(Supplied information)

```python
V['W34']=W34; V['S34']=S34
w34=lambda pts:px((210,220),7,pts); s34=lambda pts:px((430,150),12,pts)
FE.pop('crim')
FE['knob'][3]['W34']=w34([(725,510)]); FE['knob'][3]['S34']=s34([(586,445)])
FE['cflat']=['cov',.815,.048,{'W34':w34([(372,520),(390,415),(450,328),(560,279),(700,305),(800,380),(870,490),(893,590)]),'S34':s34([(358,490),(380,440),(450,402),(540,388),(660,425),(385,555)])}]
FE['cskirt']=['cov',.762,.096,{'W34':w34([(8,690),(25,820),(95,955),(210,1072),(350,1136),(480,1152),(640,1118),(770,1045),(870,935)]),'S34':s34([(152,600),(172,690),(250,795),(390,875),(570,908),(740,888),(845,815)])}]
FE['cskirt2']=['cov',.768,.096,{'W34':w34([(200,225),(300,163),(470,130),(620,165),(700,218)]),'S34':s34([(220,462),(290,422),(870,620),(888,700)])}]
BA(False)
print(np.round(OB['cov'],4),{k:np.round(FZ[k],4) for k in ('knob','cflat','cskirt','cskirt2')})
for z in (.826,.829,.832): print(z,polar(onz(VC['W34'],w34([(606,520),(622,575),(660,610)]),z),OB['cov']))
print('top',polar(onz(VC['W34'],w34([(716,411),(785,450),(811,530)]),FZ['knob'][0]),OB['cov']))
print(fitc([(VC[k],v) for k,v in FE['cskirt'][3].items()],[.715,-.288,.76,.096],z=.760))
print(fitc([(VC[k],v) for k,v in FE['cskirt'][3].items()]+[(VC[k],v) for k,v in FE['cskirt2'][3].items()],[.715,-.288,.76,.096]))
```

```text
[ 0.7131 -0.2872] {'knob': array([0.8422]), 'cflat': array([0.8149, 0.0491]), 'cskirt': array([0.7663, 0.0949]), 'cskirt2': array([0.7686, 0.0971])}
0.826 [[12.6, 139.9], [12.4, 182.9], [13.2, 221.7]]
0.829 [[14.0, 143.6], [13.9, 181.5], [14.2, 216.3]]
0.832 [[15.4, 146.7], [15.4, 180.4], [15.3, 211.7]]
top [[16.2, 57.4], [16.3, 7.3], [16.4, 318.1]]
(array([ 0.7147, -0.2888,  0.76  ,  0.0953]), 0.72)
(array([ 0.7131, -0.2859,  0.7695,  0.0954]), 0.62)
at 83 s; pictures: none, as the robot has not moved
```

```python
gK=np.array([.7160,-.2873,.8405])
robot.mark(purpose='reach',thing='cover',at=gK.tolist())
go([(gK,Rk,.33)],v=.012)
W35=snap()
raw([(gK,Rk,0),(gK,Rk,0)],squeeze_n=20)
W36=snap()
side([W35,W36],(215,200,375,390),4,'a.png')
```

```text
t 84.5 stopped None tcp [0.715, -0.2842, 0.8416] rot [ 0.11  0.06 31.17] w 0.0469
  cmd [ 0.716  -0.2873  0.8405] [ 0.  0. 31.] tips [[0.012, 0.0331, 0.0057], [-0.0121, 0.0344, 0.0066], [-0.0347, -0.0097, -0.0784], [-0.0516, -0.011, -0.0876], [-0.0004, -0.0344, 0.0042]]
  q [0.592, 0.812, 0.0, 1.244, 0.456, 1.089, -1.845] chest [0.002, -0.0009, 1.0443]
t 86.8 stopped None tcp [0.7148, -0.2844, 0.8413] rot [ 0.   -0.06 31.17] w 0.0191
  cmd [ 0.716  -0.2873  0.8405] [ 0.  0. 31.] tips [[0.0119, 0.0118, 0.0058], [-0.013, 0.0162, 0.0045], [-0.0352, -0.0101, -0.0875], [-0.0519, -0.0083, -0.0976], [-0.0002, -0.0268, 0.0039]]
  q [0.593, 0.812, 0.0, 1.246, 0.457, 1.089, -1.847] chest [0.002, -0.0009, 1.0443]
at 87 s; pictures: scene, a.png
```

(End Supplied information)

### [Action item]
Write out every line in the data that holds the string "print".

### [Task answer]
print(np.round(OB['cov'],4),{k:np.round(FZ[k],4) for k in ('knob','cflat','cskirt','cskirt2')})
for z in (.826,.829,.832): print(z,polar(onz(VC['W34'],w34([(606,520),(622,575),(660,610)]),z),OB['cov']))
print('top',polar(onz(VC['W34'],w34([(716,411),(785,450),(811,530)]),FZ['knob'][0]),OB['cov']))
print(fitc([(VC[k],v) for k,v in FE['cskirt'][3].items()],[.715,-.288,.76,.096],z=.760))
print(fitc([(VC[k],v) for k,v in FE['cskirt'][3].items()]+[(VC[k],v) for k,v in FE['cskirt2'][3].items()],[.715,-.288,.76,.096]))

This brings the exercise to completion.